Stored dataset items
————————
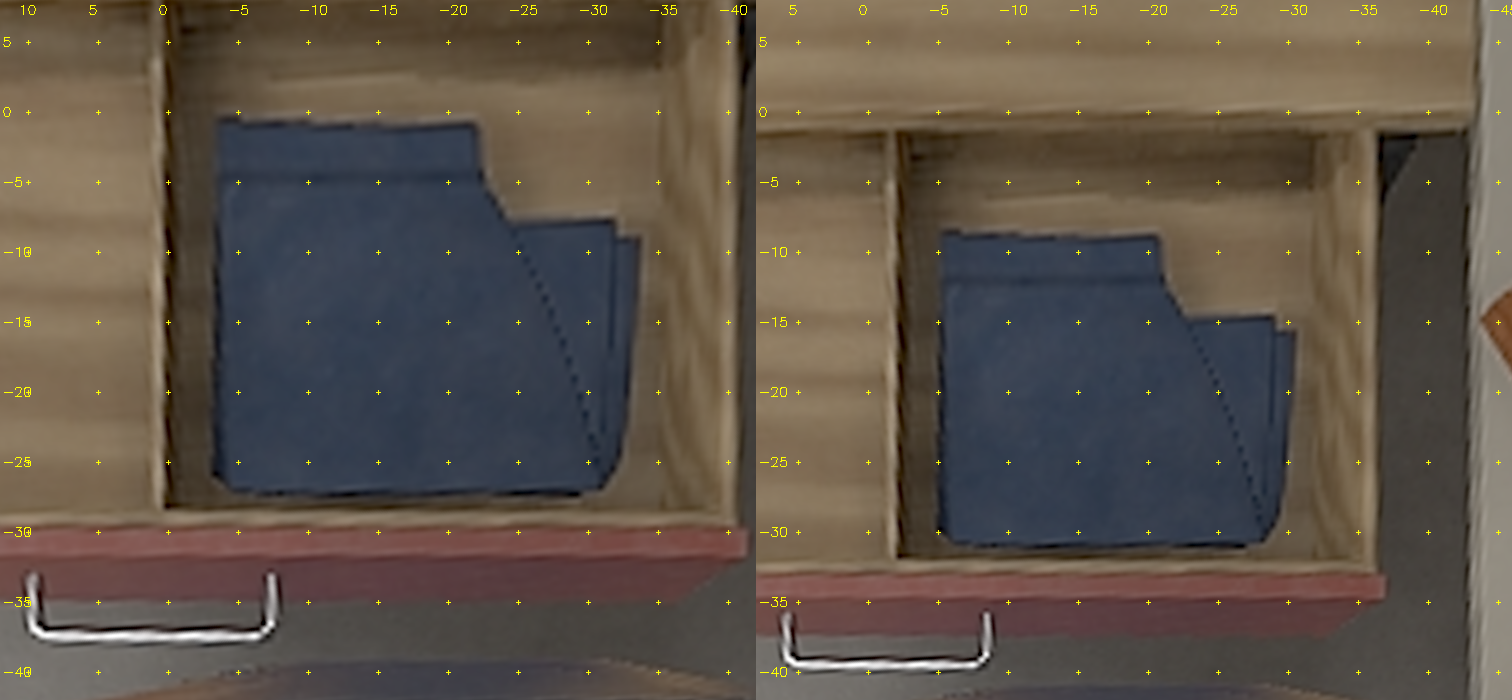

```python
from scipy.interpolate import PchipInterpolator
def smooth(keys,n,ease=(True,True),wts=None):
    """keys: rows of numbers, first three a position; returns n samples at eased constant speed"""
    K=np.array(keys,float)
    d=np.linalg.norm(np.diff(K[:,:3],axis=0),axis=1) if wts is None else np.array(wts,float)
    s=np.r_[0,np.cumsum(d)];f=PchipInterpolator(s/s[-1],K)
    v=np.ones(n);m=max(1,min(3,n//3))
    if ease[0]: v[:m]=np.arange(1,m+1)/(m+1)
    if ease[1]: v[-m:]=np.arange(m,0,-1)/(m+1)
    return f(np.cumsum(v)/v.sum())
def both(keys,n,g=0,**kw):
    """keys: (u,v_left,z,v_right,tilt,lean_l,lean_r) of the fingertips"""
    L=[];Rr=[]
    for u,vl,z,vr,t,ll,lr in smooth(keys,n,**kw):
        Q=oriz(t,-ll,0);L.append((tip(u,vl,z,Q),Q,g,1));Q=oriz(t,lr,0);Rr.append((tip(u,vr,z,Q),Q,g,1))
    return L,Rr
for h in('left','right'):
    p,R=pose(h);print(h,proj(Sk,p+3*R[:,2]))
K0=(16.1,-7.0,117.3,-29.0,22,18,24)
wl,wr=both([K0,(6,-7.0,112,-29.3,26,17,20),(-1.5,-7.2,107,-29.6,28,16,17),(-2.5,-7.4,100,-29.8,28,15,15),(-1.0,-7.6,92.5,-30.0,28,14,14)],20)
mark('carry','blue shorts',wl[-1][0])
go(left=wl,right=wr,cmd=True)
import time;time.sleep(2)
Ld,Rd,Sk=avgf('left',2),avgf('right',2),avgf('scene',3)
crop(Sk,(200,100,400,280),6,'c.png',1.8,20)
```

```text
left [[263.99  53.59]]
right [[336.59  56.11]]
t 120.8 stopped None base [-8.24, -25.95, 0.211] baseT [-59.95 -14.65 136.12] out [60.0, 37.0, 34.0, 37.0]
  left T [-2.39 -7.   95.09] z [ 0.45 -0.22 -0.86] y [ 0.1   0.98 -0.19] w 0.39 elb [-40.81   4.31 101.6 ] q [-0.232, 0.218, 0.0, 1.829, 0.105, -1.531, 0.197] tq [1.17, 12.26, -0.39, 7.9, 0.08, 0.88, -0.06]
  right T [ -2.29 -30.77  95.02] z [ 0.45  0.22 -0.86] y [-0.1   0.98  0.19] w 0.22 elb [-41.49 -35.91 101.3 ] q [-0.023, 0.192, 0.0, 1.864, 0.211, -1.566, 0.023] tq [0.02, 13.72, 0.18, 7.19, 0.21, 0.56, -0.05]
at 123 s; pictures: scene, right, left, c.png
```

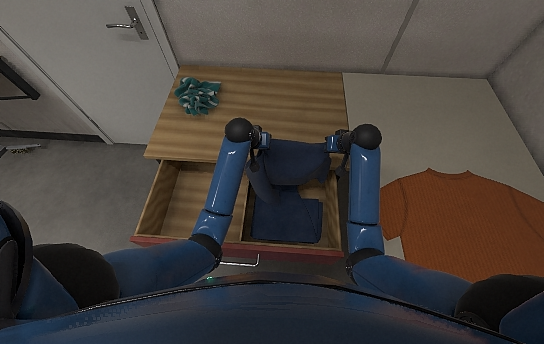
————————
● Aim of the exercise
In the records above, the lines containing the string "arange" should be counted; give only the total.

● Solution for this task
2